Home » » Buku Lelaki 11 Amanah

Buku Lelaki 11 Amanah

Buku Lelaki 11 Amanah Bayu Gawtama





Tidak setiap orang mau mencatat setiap perjalanan yang pernah ia dilaluinya. Hanya sedikit orang yang mau berbagi catatan perjalanan kehidupannya, meski seharusnya setiap orang punya catatan hidup yang bisa dibagi. Bayu Gawtama menjadi orang yang sedikit ini, yang mau membagi perjalanan hidupnya. Jelas karena Gaw, panggilan akrab penulis buku ini, tahu persis bahwa perjalanan hidup setiap manusia, meski berbeda waktu, bentuk, dan kejadiannya tetap saja memiliki nilai hikmah.

Buku ini diberi judul Lelaki 11 Amanah mengambil salah satu judul tulisan yang ada di dalam buku ini. Begini nukilannya:

Kemarin, hujan teramat lebat hingga lepas maghrib. Janji untuk mengajak anak-anak keluar membeli makanan kecil pun tertunda hingga malam menjelang. Hujan masih rintik-rintik ketika saya dan kedua anak saya keluar rumah. Sementara anak-anak saya ceria mencari bintang, saya terlibat obrolan mengasyikkan dengan bapak pengayuh becak yang akan mengantarkan kami ke tempat membeli makanan.

"Anaknya berapa pak?" tanya bapak separuh baya itu. "Sementara dua dulu pak. Ini pun saya kerepotan," jawab saya sambil menoleh, tampaklah wajah tegar yang menyimpan banyak pengalaman. "Wah, dua sih belum repot, pak. Anak saya sepuluh.."

Tertegun hati ini, kembali saya menoleh untuk menatap lebih lama wajah yang baru saja menerangkan bahwa anaknya sepuluh. Di benak saya, hanya terlukis angka "10' terus-menerus memutari seluas jagad benak ini. Hati ini pun bertanya, "Sepuluh?". Saya bukannya tidak percaya kata-katanya yang tampak jujur. Justru saya tidak yakin akan kesanggupan saya jika saya diberi amanah sebanyak itu., yang jika ditambah satu istri berarti ada sebelas amanah.

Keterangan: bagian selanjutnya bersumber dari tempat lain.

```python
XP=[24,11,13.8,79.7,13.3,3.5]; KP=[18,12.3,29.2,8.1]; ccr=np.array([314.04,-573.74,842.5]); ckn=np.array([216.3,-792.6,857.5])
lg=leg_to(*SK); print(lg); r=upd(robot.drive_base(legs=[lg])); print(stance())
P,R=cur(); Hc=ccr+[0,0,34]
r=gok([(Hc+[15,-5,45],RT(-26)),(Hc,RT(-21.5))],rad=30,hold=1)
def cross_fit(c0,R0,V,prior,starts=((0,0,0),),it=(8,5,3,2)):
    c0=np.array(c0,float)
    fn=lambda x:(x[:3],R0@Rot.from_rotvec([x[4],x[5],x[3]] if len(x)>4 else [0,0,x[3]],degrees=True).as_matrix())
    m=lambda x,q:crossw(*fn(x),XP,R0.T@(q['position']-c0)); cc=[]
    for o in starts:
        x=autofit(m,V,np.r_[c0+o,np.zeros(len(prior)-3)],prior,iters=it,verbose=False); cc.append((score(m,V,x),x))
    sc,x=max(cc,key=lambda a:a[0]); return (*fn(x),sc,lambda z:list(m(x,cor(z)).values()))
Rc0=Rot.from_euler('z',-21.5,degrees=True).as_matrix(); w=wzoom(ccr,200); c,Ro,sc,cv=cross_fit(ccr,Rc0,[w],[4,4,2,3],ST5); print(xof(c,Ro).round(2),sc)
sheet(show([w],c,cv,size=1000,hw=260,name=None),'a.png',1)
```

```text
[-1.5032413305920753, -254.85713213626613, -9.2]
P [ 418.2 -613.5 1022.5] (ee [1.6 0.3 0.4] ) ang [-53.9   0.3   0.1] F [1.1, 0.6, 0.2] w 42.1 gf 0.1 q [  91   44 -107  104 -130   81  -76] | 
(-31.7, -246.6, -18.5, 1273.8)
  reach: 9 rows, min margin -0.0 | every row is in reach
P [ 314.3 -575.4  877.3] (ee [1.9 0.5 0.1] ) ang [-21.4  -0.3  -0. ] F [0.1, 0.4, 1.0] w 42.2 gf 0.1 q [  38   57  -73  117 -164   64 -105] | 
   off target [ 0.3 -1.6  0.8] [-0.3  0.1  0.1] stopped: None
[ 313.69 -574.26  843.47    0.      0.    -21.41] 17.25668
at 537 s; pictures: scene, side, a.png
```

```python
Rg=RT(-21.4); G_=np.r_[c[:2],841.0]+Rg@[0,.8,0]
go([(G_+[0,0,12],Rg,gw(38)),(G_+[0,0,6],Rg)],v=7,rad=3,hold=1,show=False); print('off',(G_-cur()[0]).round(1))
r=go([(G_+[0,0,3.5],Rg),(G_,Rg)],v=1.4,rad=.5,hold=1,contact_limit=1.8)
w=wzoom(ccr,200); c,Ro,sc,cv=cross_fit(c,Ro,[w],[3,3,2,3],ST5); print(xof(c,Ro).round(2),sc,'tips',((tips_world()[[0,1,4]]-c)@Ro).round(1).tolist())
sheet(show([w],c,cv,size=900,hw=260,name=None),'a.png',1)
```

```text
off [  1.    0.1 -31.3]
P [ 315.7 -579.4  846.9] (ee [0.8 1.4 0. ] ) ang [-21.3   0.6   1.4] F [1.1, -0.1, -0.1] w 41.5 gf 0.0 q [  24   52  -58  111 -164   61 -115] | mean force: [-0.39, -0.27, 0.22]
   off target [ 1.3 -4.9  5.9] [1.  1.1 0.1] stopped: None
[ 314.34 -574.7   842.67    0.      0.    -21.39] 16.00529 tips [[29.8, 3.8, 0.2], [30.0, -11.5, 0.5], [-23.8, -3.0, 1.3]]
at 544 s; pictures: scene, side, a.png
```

Mengayuh becak seharian penuh sejak pagi masih menggeliat hingga malam ketika orang saya beranjak ke alam mimpi, sungguh tak pernah masuk di akal saya untuk menanggung amanah seberat itu. Malu juga saya ketika menyatakan ,"Baru dua pak, ini juga sudah kerepotan saya." Padahal, setelah saya mengucapkan kalimat itu, langsung disambar pernyataan bapak pengayuh becak yang seolah-olah menganggap saya ini cengeng, lemah dan bukan laki-laki. Ya, karena anaknya sepuluh, tapi tak ada satu kalimat pun darinya tentang repotnya mengurus anak.